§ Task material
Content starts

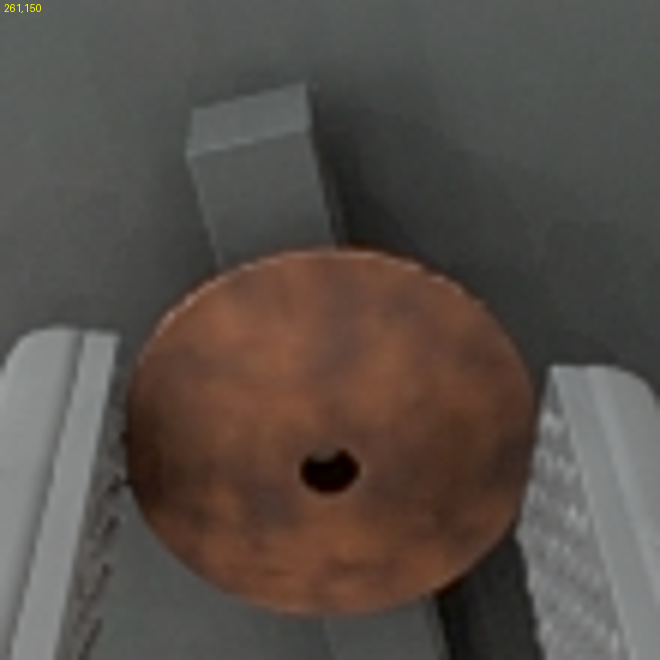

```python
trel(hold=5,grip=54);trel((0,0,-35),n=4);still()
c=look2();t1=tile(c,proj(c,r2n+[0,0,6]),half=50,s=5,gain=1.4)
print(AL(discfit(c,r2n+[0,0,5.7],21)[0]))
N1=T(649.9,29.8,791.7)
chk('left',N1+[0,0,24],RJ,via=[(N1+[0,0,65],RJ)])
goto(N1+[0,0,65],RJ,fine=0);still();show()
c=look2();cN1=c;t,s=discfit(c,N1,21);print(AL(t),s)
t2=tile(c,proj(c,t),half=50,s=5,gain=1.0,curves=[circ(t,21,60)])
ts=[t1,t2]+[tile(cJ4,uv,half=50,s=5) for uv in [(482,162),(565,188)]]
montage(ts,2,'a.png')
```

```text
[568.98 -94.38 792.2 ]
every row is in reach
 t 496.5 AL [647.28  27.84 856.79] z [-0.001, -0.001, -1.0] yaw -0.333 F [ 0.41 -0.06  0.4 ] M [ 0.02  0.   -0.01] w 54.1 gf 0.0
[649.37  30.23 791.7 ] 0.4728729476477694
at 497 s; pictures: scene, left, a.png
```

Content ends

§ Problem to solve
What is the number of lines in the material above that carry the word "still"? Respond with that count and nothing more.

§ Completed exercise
2